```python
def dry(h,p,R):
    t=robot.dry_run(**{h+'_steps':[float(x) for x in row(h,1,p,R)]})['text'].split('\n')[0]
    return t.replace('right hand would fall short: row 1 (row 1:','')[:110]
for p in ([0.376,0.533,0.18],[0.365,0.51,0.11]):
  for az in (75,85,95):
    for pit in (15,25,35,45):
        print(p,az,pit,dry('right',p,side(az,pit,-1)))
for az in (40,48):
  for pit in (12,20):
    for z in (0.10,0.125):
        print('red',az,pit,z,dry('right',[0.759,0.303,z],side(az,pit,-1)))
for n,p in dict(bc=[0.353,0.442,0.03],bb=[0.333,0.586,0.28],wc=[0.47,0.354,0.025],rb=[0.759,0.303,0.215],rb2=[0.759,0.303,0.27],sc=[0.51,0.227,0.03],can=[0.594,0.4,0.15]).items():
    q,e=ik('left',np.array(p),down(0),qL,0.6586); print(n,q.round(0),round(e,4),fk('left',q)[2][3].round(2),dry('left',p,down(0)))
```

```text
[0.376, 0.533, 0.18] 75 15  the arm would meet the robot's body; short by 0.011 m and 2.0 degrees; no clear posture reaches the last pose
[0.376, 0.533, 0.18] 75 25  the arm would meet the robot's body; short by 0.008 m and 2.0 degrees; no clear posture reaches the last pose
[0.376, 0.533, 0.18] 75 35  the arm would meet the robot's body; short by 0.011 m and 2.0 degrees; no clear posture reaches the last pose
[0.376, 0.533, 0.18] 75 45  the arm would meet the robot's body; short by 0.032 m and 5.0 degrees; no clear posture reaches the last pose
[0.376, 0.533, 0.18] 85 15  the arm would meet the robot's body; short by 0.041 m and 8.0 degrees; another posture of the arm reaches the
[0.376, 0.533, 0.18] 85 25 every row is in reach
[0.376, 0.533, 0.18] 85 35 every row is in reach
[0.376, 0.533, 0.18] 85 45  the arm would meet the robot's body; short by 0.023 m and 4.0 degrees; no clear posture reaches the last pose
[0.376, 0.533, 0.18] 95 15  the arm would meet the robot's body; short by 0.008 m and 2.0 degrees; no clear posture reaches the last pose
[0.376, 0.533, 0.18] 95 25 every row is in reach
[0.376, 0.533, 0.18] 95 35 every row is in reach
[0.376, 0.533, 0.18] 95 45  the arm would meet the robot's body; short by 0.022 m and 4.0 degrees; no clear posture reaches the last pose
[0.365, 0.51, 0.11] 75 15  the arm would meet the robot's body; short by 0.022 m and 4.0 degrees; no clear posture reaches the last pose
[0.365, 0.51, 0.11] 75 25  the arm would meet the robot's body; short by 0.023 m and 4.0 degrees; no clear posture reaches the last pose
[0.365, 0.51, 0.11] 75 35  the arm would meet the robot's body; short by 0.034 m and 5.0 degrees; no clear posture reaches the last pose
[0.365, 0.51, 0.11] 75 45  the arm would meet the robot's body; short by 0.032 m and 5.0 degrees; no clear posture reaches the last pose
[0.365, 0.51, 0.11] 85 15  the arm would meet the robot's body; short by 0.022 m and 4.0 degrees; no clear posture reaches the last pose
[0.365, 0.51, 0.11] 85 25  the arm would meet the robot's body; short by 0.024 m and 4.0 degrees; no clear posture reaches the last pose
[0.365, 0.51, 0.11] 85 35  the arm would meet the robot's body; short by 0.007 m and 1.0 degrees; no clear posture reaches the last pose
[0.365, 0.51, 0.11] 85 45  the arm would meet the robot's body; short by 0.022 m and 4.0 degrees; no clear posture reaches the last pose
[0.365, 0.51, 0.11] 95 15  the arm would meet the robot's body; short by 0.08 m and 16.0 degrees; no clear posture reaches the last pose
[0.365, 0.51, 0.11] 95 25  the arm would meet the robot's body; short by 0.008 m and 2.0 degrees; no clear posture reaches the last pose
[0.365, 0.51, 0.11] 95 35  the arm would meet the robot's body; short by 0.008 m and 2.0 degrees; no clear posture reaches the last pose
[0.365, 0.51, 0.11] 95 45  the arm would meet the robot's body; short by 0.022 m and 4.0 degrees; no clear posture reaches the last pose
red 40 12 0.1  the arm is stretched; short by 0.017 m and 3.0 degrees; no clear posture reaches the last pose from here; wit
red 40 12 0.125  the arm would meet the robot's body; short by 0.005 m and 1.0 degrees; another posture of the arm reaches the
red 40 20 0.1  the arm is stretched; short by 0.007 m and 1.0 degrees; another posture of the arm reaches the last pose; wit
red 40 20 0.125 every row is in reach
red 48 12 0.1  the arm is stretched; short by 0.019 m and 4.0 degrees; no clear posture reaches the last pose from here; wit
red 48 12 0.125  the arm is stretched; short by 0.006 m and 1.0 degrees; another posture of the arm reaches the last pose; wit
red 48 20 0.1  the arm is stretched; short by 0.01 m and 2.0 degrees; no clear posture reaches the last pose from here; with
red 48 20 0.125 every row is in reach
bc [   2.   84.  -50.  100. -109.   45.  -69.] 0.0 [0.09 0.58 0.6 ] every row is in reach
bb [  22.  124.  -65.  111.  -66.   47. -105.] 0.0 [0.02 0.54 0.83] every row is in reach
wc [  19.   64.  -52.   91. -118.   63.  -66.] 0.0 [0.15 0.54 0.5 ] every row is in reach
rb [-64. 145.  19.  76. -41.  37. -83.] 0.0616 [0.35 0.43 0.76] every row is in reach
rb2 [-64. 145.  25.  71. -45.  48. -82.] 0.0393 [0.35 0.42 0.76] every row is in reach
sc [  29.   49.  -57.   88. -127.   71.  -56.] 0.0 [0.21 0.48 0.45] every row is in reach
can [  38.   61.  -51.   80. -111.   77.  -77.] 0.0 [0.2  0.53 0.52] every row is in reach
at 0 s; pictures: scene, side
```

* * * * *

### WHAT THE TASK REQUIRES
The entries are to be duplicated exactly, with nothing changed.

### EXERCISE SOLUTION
```python
def dry(h,p,R):
    t=robot.dry_run(**{h+'_steps':[float(x) for x in row(h,1,p,R)]})['text'].split('\n')[0]
    return t.replace('right hand would fall short: row 1 (row 1:','')[:110]
for p in ([0.376,0.533,0.18],[0.365,0.51,0.11]):
  for az in (75,85,95):
    for pit in (15,25,35,45):
        print(p,az,pit,dry('right',p,side(az,pit,-1)))
for az in (40,48):
  for pit in (12,20):
    for z in (0.10,0.125):
        print('red',az,pit,z,dry('right',[0.759,0.303,z],side(az,pit,-1)))
for n,p in dict(bc=[0.353,0.442,0.03],bb=[0.333,0.586,0.28],wc=[0.47,0.354,0.025],rb=[0.759,0.303,0.215],rb2=[0.759,0.303,0.27],sc=[0.51,0.227,0.03],can=[0.594,0.4,0.15]).items():
    q,e=ik('left',np.array(p),down(0),qL,0.6586); print(n,q.round(0),round(e,4),fk('left',q)[2][3].round(2),dry('left',p,down(0)))
```

```text
[0.376, 0.533, 0.18] 75 15  the arm would meet the robot's body; short by 0.011 m and 2.0 degrees; no clear posture reaches the last pose
[0.376, 0.533, 0.18] 75 25  the arm would meet the robot's body; short by 0.008 m and 2.0 degrees; no clear posture reaches the last pose
[0.376, 0.533, 0.18] 75 35  the arm would meet the robot's body; short by 0.011 m and 2.0 degrees; no clear posture reaches the last pose
[0.376, 0.533, 0.18] 75 45  the arm would meet the robot's body; short by 0.032 m and 5.0 degrees; no clear posture reaches the last pose
[0.376, 0.533, 0.18] 85 15  the arm would meet the robot's body; short by 0.041 m and 8.0 degrees; another posture of the arm reaches the
[0.376, 0.533, 0.18] 85 25 every row is in reach
[0.376, 0.533, 0.18] 85 35 every row is in reach
[0.376, 0.533, 0.18] 85 45  the arm would meet the robot's body; short by 0.023 m and 4.0 degrees; no clear posture reaches the last pose
[0.376, 0.533, 0.18] 95 15  the arm would meet the robot's body; short by 0.008 m and 2.0 degrees; no clear posture reaches the last pose
[0.376, 0.533, 0.18] 95 25 every row is in reach
[0.376, 0.533, 0.18] 95 35 every row is in reach
[0.376, 0.533, 0.18] 95 45  the arm would meet the robot's body; short by 0.022 m and 4.0 degrees; no clear posture reaches the last pose
[0.365, 0.51, 0.11] 75 15  the arm would meet the robot's body; short by 0.022 m and 4.0 degrees; no clear posture reaches the last pose
[0.365, 0.51, 0.11] 75 25  the arm would meet the robot's body; short by 0.023 m and 4.0 degrees; no clear posture reaches the last pose
[0.365, 0.51, 0.11] 75 35  the arm would meet the robot's body; short by 0.034 m and 5.0 degrees; no clear posture reaches the last pose
[0.365, 0.51, 0.11] 75 45  the arm would meet the robot's body; short by 0.032 m and 5.0 degrees; no clear posture reaches the last pose
[0.365, 0.51, 0.11] 85 15  the arm would meet the robot's body; short by 0.022 m and 4.0 degrees; no clear posture reaches the last pose
[0.365, 0.51, 0.11] 85 25  the arm would meet the robot's body; short by 0.024 m and 4.0 degrees; no clear posture reaches the last pose
[0.365, 0.51, 0.11] 85 35  the arm would meet the robot's body; short by 0.007 m and 1.0 degrees; no clear posture reaches the last pose
[0.365, 0.51, 0.11] 85 45  the arm would meet the robot's body; short by 0.022 m and 4.0 degrees; no clear posture reaches the last pose
[0.365, 0.51, 0.11] 95 15  the arm would meet the robot's body; short by 0.08 m and 16.0 degrees; no clear posture reaches the last pose
[0.365, 0.51, 0.11] 95 25  the arm would meet the robot's body; short by 0.008 m and 2.0 degrees; no clear posture reaches the last pose
[0.365, 0.51, 0.11] 95 35  the arm would meet the robot's body; short by 0.008 m and 2.0 degrees; no clear posture reaches the last pose
[0.365, 0.51, 0.11] 95 45  the arm would meet the robot's body; short by 0.022 m and 4.0 degrees; no clear posture reaches the last pose
red 40 12 0.1  the arm is stretched; short by 0.017 m and 3.0 degrees; no clear posture reaches the last pose from here; wit
red 40 12 0.125  the arm would meet the robot's body; short by 0.005 m and 1.0 degrees; another posture of the arm reaches the
red 40 20 0.1  the arm is stretched; short by 0.007 m and 1.0 degrees; another posture of the arm reaches the last pose; wit
red 40 20 0.125 every row is in reach
red 48 12 0.1  the arm is stretched; short by 0.019 m and 4.0 degrees; no clear posture reaches the last pose from here; wit
red 48 12 0.125  the arm is stretched; short by 0.006 m and 1.0 degrees; another posture of the arm reaches the last pose; wit
red 48 20 0.1  the arm is stretched; short by 0.01 m and 2.0 degrees; no clear posture reaches the last pose from here; with
red 48 20 0.125 every row is in reach
bc [   2.   84.  -50.  100. -109.   45.  -69.] 0.0 [0.09 0.58 0.6 ] every row is in reach
bb [  22.  124.  -65.  111.  -66.   47. -105.] 0.0 [0.02 0.54 0.83] every row is in reach
wc [  19.   64.  -52.   91. -118.   63.  -66.] 0.0 [0.15 0.54 0.5 ] every row is in reach
rb [-64. 145.  19.  76. -41.  37. -83.] 0.0616 [0.35 0.43 0.76] every row is in reach
rb2 [-64. 145.  25.  71. -45.  48. -82.] 0.0393 [0.35 0.42 0.76] every row is in reach
sc [  29.   49.  -57.   88. -127.   71.  -56.] 0.0 [0.21 0.48 0.45] every row is in reach
can [  38.   61.  -51.   80. -111.   77.  -77.] 0.0 [0.2  0.53 0.52] every row is in reach
at 0 s; pictures: scene, side
```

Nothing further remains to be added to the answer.